Expert opinion
The Museum of Photography of the National Photograph Library
The Museum of Photography displays and publishes a small sample of the photographic heritage safeguarded by the National Photograph Library for the purposes of research, education and dissemination.

The museum seeks to engage and provoke reflection on the collections of the National Photograph Library and photographic work in Mexico with its five core exhibition themes: portraiture, eye-witness pictures, scenes from everyday life, landscapes and visual essays. It aims to respond to the new challenges posed by today’s public. Image and memory is a synergy which came into being with the invention of photography.

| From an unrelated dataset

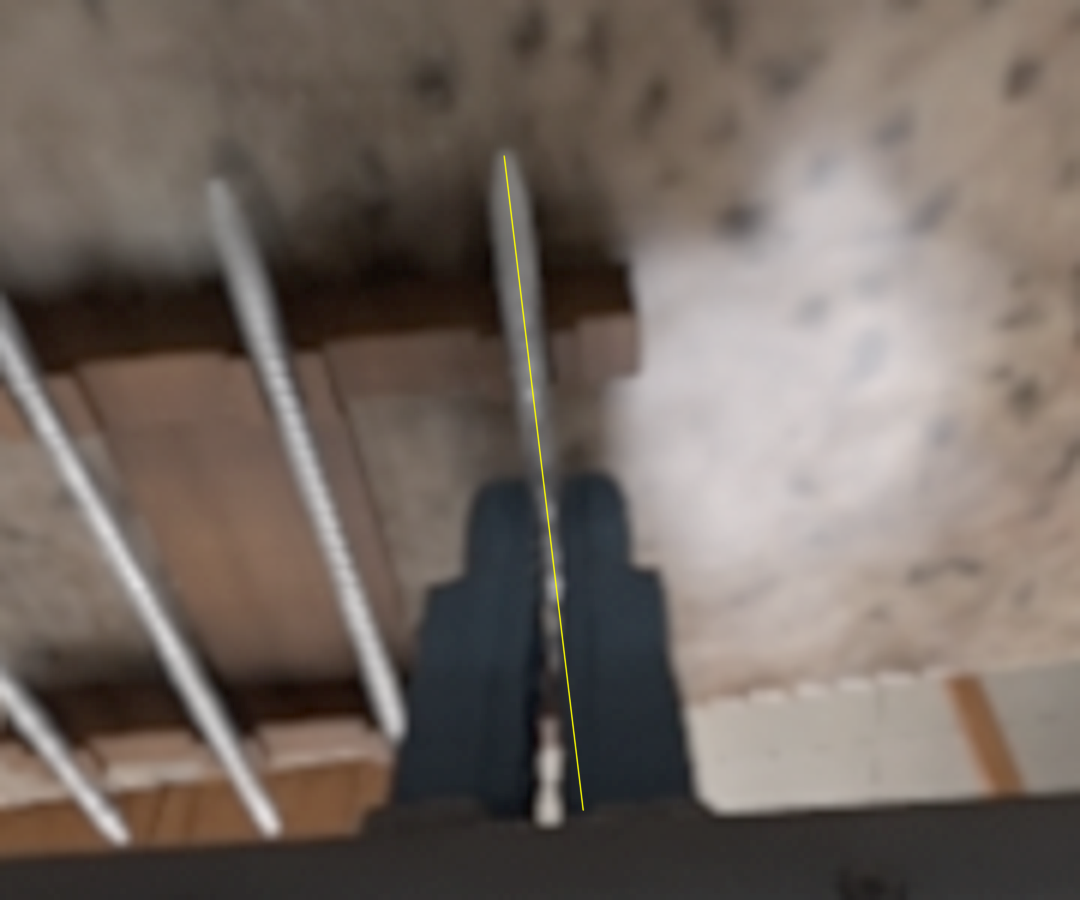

The museum emphasizes a new interpretation using sets of images, which appear together in the works of authors of various periods, from the origins of photography up to the present day. These originals give us a glimpse into the differences in how a subject is treated over time, and bring the viewer close to the work of photographers and genres avoided by traditional histories of photography.

As a communication strategy, the dialogue viewers have with the image has the benefit of telling us how the perspective of the photographer changes over time and between generations. Through this process the perceptions we hold about what is being communicated can enrich, confirm, reaffirm and even contradict our knowledge of the development of society and the way it works.

A clear example of this is the Casasola Archive, whose place in the collective imagination has led it to be identified as a part of national identity, although in the light of research, we can see for example that the iconic “Adelitas in the wagon” were not female soldiers of the revolution, but were in reality women who sold provisions to the federal soldiers at the Buenavista train station.

Other examples are the perspective of Guillermo Kahlo, the German photographer who settled in Mexico, and who with technical rigor presented perfectly made pictures of temples, or the playful gaze of Nacho López, in his visual essay “La Venus se va de juerga” (Venus goes out on the town), showing how bystanders reacted to a mannequin in different situations.

In this way image and memory at the Museum of Photography seek to build social cohesion, and to that extent they serve to divulge a way of being, thinking and creating.

The images from the National Photograph Library on show in the Museum of Photography enrich the culture of photography and the dialogue between them and their viewers, and with all their peculiarities they also tend to promote new ways of seeing, creating, enjoying and documenting.